According to the spokesman of the Libyan foreign ministry, several masked gunmen in civilian clothes and in two cars opened fire at Ambassador Fawaz al-Etan's vehicle early Tuesday morning in Tripoli.
The assailants wounded the Jordanian ambassador's driver and forced al-Etan out at gunpoint, said the spokesman, Said al-Aswad.
Jordan's foreign ministry spokeswoman Sabah al-Rafie confirmed the kidnapping but had no further details. She said the Jordanian government was following the matter closely with the Libyan authorities.
The motives behind the abduction were not clear and no one immediately claimed responsibility for the attack.
Abductions have been rife in Libya since Gadhafi's ouster, and officials, diplomats and journalists are frequently subjected to kidnappings, threats and attacks.
In January, gunmen briefly kidnapped six Egyptian diplomats and embassy employees following the arrest of a Libyan militia leader in Egypt. The diplomats were released only after Egypt released the detained militia commander.
Most of the abductions, though, have targeted Libyan officials and their family members.
On Sunday, Libya's interim prime minister, Abdullah al-Thinni, declined a parliamentary mandate to form a new government, saying he would step down instead after a new premier is named.
Al-Thinni said his action was prompted by a recent attack against him that, in his words, endangered the lives of the residents in his neighborhood. Details of the attack were not revealed but al-Thinni, who was the country's former defense minister, said he did not want to be the cause of any fighting or bloodshed because of his position.
Al-Thinni's son was kidnapped and held by a militia for four months until his release in January.

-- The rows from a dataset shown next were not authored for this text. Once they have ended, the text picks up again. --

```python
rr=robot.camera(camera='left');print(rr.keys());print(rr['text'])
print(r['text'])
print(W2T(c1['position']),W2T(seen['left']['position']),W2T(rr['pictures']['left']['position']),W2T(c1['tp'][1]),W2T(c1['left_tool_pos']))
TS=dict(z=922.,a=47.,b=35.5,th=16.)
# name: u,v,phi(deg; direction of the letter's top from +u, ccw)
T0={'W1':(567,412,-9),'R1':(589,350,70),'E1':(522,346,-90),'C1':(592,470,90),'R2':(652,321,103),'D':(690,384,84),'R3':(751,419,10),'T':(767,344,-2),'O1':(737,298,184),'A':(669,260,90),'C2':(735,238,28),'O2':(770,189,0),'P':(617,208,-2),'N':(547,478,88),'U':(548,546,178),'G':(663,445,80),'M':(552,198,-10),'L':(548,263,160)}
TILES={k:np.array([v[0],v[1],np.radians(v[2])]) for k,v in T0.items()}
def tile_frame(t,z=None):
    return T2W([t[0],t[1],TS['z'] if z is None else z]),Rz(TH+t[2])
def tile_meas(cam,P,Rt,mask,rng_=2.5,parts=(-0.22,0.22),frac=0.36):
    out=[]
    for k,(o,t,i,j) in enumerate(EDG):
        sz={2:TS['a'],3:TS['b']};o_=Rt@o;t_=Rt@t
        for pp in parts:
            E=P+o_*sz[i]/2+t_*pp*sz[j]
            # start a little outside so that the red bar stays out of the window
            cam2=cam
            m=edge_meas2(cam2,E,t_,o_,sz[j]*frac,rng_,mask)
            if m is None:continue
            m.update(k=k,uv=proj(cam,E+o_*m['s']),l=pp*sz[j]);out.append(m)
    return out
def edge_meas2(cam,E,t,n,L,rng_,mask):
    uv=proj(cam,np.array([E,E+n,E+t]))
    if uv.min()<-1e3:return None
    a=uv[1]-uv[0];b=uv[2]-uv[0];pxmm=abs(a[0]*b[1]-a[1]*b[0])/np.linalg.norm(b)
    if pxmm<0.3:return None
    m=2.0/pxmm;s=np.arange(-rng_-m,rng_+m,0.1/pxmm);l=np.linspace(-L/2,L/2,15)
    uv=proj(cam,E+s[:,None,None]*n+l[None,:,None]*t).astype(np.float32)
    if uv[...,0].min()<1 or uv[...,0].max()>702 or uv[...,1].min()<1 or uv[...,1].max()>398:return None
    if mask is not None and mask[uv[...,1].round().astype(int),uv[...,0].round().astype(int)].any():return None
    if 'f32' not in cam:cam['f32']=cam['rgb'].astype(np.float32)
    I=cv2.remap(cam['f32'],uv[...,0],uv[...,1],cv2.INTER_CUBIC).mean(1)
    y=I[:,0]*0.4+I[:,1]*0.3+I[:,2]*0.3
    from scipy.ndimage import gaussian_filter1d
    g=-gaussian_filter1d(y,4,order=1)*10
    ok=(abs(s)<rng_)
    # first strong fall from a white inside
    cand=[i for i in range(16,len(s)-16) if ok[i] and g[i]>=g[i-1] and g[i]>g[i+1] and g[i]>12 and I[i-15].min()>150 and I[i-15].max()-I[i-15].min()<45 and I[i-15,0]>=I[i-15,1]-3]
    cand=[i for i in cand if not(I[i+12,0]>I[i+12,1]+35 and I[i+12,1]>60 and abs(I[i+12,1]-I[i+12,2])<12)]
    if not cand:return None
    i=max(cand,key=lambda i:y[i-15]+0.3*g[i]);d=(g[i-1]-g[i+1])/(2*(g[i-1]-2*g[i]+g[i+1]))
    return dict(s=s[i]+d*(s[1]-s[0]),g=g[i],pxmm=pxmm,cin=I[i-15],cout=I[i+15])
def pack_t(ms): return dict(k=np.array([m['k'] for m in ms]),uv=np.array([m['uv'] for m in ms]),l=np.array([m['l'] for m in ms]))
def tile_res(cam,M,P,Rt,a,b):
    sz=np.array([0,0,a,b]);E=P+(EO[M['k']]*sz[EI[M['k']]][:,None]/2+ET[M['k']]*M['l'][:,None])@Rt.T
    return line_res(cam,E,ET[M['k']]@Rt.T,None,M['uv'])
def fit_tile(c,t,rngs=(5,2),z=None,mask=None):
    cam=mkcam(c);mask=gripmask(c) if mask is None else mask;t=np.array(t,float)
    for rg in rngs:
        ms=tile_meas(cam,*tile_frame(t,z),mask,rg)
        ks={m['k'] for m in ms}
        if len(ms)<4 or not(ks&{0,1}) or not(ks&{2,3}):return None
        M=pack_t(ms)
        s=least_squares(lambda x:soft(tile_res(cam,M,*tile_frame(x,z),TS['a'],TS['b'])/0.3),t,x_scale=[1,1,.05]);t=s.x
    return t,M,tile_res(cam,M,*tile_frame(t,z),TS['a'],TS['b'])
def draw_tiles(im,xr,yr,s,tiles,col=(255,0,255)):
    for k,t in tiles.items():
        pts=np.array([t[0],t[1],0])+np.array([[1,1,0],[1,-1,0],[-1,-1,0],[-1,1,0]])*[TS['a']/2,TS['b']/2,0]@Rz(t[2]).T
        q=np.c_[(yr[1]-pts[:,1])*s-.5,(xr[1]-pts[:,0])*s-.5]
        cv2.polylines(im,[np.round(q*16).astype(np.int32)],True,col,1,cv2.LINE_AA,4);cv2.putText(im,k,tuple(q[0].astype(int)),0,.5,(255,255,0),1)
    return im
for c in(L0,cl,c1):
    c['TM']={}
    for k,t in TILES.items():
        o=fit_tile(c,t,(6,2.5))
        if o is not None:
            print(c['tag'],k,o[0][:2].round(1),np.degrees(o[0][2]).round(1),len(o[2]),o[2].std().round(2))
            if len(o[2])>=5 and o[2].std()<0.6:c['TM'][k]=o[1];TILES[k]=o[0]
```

And last year, former Libyan Prime Minister Ali Zidan was briefly abducted from his five-star hotel in central Tripoli by an Islamic militia group before he was released by another rival armed group.
Also, the current powerful head of the Libyan Parliament, Nouri Abu Sahmein, appeared last month in leaked video in which he is seen was begging with an Islamic militia commander, trying to explain why he was caught with two women in his residence and insisting nothing scandalous was going on.
The incidents reflect the weakness of Libyan politicians and officials in the face of powerful militias that have become both the enforcers of the law and the fuel of lawlessness after successive governments depended on them to restore order in the absence of a strong police force or military.